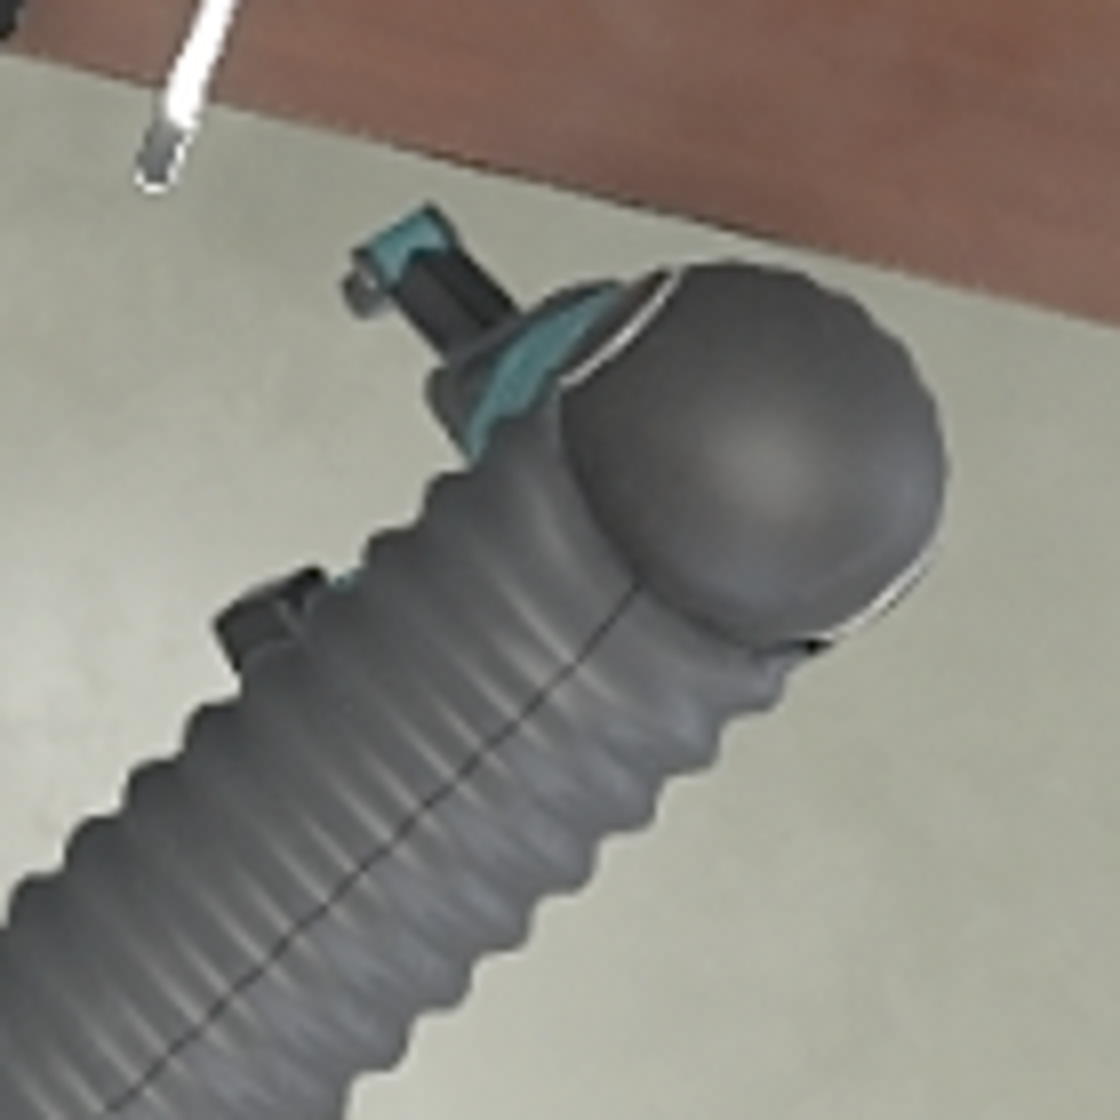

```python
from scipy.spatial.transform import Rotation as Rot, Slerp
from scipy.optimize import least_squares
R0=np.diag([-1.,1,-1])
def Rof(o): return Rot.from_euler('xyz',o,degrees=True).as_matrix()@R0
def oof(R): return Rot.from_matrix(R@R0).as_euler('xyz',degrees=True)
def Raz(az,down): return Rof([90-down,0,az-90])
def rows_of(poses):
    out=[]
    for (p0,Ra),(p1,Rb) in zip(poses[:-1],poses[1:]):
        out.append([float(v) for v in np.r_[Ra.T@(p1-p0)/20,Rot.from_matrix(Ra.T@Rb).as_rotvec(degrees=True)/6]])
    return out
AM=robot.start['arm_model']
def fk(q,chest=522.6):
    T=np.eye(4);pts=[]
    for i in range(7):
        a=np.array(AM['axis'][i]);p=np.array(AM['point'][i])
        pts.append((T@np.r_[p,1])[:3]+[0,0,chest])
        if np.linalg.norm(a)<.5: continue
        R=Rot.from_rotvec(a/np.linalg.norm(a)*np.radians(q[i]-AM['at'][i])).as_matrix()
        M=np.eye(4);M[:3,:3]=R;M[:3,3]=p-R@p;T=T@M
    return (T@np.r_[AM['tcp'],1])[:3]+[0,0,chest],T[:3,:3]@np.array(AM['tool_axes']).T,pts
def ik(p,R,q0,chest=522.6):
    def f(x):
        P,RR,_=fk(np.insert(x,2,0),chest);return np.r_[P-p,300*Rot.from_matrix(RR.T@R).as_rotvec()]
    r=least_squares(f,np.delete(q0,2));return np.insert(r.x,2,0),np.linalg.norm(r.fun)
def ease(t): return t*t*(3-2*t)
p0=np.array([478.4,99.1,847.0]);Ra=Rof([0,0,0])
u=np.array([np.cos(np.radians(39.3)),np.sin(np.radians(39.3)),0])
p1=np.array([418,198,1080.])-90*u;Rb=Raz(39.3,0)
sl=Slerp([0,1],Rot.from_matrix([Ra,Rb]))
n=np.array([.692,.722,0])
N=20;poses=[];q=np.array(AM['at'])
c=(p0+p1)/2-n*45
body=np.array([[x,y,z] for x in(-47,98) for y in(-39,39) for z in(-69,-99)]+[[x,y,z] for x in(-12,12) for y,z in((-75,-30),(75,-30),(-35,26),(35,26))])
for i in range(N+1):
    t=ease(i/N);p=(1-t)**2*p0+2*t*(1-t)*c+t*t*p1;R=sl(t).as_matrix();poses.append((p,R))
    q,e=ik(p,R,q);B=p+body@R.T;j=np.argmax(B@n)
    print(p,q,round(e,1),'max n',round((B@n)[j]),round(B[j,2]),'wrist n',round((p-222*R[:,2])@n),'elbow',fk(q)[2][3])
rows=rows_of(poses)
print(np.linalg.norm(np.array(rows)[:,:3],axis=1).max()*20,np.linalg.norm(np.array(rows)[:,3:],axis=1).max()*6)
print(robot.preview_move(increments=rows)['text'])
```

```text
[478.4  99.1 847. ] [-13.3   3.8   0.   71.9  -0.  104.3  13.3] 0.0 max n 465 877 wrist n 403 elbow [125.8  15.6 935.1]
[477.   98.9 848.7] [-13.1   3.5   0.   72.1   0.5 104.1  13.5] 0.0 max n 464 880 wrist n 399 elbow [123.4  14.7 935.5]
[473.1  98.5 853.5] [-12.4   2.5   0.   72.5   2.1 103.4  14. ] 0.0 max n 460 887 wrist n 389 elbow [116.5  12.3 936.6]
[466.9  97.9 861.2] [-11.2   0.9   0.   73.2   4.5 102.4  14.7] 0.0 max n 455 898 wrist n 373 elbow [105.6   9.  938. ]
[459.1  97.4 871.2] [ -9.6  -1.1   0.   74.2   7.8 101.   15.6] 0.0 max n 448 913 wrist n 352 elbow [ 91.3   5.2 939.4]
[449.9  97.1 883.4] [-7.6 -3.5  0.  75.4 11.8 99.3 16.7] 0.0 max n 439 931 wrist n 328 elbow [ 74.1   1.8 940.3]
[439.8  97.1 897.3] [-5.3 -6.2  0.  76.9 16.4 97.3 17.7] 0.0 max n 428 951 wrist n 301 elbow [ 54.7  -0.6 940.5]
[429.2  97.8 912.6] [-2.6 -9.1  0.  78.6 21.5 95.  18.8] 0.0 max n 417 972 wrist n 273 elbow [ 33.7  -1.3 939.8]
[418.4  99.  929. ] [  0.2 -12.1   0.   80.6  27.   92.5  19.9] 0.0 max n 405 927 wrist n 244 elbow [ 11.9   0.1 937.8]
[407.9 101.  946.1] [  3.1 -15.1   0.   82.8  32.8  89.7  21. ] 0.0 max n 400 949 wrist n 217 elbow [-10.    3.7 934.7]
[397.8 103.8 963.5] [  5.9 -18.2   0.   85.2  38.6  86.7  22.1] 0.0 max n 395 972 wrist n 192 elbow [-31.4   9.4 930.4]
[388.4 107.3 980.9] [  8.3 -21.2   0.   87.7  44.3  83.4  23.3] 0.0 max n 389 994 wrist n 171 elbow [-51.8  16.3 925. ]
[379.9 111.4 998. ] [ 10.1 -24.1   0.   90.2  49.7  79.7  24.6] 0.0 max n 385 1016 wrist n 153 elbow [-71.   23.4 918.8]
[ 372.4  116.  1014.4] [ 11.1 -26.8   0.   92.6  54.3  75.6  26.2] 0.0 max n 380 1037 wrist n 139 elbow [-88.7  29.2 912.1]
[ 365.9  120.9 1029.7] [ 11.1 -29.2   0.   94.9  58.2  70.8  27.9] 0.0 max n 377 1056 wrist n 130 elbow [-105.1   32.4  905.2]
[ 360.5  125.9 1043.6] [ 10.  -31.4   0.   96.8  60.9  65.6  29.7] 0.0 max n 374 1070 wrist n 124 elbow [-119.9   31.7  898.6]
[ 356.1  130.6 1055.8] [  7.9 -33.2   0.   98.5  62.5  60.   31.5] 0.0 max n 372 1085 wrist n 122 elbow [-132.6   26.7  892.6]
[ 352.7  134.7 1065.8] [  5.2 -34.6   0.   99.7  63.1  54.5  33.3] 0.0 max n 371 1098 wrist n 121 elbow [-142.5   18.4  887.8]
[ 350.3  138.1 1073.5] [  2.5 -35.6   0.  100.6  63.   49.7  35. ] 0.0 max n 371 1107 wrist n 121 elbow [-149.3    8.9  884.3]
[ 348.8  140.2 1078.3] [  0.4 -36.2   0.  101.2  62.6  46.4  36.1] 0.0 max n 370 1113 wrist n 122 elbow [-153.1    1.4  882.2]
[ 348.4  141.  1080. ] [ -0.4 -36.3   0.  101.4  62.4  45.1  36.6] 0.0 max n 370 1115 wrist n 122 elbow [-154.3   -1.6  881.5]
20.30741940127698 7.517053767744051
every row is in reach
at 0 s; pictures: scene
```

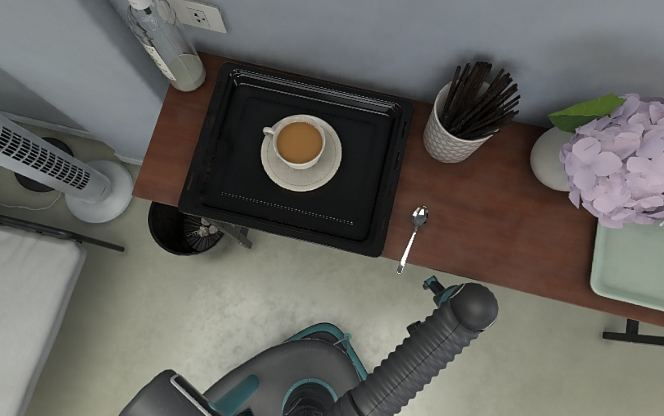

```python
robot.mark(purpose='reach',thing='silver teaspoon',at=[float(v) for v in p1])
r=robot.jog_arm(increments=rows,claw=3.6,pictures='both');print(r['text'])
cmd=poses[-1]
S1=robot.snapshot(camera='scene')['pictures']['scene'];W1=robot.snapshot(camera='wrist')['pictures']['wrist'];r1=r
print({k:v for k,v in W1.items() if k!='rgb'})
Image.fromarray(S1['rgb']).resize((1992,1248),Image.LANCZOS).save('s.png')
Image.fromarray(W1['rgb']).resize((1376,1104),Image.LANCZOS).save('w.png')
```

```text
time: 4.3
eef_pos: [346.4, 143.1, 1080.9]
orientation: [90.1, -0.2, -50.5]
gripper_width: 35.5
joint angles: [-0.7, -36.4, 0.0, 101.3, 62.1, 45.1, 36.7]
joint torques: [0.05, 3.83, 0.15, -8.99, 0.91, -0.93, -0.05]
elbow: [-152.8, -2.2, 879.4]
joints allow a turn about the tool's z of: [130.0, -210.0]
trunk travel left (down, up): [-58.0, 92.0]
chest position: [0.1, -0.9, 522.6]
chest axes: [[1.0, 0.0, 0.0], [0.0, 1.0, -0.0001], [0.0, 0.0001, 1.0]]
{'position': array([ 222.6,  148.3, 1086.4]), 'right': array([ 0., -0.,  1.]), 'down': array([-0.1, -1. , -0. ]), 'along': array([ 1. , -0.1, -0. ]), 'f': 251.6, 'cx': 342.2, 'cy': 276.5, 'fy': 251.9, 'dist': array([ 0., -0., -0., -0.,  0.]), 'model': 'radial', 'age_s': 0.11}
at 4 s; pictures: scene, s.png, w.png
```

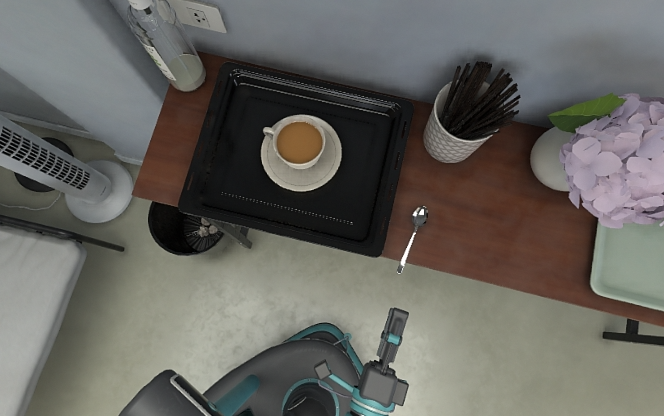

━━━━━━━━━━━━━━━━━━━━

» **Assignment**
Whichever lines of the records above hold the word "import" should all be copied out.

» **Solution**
from scipy.spatial.transform import Rotation as Rot, Slerp
from scipy.optimize import least_squares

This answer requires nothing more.